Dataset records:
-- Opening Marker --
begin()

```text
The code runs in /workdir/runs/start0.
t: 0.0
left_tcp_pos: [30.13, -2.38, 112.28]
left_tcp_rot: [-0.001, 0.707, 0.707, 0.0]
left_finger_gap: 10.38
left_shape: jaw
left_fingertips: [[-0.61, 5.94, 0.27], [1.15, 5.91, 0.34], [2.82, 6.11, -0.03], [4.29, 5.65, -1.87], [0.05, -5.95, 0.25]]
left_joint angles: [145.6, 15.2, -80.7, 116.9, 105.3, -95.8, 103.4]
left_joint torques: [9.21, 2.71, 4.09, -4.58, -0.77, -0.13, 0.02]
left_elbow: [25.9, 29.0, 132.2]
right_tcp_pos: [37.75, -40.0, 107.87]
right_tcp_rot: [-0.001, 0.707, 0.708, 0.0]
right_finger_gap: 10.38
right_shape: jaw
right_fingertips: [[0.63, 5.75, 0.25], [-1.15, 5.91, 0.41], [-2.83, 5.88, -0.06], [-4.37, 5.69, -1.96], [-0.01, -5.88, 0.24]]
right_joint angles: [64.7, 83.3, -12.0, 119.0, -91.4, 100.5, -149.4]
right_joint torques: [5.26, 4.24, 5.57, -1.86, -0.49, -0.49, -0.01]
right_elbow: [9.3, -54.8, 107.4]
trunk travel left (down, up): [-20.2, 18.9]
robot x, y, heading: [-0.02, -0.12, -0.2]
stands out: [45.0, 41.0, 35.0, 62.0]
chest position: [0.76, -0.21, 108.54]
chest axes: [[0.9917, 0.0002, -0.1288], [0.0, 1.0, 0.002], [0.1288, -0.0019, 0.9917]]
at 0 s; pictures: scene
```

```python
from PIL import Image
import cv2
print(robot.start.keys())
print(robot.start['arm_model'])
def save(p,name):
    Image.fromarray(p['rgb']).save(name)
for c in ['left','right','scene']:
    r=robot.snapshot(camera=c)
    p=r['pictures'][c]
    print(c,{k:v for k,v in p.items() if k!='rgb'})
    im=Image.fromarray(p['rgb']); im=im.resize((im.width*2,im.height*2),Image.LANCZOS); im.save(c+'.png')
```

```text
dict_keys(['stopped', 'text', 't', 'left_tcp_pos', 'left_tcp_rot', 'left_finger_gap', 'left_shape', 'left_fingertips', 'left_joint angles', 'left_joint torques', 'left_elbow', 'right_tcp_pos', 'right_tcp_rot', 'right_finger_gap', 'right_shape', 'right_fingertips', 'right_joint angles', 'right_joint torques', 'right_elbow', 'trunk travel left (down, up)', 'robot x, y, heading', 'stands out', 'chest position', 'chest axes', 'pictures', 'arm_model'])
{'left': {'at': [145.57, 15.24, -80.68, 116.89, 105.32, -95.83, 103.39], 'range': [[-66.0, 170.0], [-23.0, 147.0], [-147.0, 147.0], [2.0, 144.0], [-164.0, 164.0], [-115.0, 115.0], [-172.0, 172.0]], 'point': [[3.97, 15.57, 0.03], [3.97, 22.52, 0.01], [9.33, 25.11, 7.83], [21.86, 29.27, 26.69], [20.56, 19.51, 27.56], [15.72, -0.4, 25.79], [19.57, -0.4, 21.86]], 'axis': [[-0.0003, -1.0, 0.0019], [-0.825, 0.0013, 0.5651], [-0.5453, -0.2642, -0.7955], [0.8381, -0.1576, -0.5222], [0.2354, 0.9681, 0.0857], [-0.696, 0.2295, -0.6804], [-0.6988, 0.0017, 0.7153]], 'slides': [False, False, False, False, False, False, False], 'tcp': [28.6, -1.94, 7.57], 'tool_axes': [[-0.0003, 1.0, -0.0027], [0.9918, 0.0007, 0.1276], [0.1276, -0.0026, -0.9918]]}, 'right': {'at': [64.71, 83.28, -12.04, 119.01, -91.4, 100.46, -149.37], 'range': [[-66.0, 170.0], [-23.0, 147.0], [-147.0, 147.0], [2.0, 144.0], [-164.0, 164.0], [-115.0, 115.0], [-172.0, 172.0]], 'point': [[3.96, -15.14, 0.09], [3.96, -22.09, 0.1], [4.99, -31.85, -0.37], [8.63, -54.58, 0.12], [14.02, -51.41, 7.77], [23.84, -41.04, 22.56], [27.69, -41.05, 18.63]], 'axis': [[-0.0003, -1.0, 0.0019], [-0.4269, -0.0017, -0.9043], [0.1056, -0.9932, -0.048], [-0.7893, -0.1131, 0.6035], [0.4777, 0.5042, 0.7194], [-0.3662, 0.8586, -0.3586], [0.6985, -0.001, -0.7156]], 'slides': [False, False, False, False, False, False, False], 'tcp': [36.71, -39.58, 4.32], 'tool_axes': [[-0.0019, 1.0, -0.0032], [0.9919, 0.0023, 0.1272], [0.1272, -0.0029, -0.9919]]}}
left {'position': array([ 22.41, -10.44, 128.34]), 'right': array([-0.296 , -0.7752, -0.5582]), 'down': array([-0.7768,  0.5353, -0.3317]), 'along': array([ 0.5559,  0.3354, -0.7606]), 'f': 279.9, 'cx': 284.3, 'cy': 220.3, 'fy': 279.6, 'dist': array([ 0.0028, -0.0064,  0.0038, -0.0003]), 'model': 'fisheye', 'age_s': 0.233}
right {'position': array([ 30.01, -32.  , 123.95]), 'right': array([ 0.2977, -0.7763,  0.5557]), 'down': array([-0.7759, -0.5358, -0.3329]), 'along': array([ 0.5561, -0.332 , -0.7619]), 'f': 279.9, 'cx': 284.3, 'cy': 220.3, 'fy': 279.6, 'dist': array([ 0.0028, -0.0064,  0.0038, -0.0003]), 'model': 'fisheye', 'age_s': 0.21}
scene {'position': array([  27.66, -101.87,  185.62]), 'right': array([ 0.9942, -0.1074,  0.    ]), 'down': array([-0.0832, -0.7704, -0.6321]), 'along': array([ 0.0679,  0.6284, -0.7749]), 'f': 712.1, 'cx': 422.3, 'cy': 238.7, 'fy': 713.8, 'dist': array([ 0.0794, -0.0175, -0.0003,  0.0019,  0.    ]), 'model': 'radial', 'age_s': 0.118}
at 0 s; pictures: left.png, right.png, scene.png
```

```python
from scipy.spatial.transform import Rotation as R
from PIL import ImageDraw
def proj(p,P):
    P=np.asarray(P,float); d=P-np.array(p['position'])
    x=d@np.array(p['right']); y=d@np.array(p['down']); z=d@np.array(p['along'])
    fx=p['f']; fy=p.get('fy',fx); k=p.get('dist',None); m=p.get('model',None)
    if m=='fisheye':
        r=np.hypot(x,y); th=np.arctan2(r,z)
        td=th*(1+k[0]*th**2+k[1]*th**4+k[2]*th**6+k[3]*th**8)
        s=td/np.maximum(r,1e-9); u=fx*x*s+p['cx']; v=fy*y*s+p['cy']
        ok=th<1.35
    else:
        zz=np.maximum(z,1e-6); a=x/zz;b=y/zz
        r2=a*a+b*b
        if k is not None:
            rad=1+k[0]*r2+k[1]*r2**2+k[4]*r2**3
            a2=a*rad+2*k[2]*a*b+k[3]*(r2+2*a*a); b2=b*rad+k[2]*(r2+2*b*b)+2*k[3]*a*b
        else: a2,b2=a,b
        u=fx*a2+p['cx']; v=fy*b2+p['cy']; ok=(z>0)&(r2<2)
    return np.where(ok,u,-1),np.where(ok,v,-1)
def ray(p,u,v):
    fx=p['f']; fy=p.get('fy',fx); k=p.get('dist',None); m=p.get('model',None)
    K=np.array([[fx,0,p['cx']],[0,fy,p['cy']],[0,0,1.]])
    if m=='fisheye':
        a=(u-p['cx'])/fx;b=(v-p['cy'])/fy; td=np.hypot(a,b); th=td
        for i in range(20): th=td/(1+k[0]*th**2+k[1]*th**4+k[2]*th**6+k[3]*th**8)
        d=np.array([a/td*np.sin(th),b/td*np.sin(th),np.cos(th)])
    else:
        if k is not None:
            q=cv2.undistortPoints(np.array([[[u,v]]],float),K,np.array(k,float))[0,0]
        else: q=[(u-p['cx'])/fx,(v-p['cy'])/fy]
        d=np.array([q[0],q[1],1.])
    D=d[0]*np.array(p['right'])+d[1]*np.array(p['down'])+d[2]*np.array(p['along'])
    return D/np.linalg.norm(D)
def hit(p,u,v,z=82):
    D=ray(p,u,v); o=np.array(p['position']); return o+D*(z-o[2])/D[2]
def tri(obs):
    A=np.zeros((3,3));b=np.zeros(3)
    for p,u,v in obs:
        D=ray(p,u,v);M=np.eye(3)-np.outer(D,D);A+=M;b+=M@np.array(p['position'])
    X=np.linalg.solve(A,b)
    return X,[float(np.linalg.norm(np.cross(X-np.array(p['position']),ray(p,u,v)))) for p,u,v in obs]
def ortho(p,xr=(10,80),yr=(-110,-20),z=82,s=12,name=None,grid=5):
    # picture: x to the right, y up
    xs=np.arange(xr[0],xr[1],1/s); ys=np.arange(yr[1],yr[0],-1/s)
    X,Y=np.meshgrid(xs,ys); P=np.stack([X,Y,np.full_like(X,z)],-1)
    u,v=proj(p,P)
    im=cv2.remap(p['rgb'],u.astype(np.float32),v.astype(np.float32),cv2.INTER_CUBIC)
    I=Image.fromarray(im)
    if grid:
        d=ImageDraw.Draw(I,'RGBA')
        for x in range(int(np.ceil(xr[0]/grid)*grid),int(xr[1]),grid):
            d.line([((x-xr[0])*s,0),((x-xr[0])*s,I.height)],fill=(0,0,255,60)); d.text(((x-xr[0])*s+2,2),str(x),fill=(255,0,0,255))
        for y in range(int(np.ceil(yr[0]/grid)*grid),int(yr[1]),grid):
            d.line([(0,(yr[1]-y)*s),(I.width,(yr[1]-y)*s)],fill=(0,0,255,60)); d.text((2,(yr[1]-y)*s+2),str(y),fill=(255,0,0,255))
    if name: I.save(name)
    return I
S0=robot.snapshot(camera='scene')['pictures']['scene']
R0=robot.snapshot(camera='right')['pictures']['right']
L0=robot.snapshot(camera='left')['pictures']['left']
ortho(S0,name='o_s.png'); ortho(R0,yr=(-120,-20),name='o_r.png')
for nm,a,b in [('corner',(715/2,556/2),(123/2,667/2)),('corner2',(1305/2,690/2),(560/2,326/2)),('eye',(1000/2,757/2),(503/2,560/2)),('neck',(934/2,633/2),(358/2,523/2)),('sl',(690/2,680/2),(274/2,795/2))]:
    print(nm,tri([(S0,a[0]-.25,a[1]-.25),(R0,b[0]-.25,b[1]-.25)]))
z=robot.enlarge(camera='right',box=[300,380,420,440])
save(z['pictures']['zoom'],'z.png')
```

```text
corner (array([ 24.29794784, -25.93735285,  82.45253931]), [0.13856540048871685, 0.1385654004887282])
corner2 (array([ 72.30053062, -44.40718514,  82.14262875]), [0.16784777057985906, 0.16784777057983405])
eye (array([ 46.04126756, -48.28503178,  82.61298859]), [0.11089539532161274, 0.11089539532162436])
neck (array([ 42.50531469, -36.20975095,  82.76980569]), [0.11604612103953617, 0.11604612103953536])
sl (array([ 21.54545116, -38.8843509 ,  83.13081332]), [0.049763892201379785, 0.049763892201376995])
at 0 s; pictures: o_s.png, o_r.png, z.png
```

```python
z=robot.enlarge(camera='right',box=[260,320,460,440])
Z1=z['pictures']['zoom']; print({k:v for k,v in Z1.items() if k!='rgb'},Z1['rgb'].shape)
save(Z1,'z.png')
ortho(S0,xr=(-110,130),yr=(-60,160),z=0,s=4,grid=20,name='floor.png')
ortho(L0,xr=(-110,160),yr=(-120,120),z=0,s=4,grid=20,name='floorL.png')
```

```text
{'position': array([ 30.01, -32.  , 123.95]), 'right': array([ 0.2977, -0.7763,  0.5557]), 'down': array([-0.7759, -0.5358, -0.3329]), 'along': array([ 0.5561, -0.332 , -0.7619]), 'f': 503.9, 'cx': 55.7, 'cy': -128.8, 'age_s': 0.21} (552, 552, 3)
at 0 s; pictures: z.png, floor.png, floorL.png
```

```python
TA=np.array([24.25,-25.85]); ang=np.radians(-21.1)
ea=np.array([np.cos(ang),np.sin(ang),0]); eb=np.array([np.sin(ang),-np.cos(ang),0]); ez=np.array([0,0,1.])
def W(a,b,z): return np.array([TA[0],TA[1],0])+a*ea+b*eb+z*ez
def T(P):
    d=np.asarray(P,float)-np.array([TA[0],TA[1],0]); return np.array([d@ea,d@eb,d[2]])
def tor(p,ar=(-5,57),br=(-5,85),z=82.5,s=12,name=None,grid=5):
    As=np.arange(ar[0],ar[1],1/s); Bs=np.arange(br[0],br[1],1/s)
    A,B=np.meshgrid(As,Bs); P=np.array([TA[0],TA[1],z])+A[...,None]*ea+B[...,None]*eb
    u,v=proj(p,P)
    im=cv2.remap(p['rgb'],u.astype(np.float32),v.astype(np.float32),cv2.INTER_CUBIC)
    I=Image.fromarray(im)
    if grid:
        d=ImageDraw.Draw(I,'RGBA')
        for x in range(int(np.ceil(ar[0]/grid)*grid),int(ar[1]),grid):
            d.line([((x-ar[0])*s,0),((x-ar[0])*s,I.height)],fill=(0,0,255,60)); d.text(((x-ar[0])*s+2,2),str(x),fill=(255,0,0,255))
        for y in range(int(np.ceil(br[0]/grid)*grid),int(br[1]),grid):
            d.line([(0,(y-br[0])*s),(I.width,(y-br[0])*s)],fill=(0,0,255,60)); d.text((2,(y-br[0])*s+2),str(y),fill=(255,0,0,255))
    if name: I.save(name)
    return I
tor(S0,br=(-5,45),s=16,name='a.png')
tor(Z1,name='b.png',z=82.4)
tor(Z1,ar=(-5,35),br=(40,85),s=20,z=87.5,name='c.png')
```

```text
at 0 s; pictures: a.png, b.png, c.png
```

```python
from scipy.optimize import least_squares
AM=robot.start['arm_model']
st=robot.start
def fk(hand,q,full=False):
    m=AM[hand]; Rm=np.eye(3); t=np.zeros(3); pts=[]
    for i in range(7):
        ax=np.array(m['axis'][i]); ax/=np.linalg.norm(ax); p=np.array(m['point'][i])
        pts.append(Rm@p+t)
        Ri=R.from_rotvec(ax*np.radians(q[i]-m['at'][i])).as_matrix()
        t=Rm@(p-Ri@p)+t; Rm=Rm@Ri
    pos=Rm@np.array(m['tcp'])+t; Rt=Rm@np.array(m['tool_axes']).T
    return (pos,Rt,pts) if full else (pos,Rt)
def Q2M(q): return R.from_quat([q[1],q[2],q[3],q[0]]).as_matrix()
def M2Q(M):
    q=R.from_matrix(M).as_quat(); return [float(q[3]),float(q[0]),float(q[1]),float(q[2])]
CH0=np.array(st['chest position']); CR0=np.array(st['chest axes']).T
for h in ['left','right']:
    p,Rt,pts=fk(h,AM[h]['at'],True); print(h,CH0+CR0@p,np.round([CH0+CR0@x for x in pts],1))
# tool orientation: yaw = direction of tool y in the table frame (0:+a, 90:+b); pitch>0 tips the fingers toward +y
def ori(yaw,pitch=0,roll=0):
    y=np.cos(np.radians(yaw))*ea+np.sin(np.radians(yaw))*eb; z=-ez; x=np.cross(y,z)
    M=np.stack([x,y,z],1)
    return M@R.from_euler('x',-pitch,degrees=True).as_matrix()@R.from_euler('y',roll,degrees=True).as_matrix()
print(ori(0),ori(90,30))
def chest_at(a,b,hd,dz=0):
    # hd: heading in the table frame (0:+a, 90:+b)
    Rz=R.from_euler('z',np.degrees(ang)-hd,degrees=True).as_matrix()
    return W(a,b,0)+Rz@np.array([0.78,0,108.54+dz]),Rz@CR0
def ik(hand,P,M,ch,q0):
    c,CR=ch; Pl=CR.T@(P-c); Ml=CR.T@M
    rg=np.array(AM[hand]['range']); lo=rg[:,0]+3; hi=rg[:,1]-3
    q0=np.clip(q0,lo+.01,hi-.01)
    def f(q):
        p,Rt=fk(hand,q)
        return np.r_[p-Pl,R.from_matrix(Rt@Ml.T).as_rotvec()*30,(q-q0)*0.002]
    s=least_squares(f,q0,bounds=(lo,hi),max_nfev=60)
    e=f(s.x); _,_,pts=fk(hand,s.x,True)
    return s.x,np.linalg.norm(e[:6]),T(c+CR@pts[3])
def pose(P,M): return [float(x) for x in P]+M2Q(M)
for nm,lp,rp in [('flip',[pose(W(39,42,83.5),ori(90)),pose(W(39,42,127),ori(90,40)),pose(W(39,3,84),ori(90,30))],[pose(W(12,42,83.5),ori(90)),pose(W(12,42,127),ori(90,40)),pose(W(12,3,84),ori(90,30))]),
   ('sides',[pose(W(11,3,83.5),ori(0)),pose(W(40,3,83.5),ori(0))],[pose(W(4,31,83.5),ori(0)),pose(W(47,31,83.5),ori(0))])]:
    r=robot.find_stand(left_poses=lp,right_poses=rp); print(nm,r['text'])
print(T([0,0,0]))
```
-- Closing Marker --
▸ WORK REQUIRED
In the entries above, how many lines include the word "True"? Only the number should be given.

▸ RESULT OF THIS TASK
4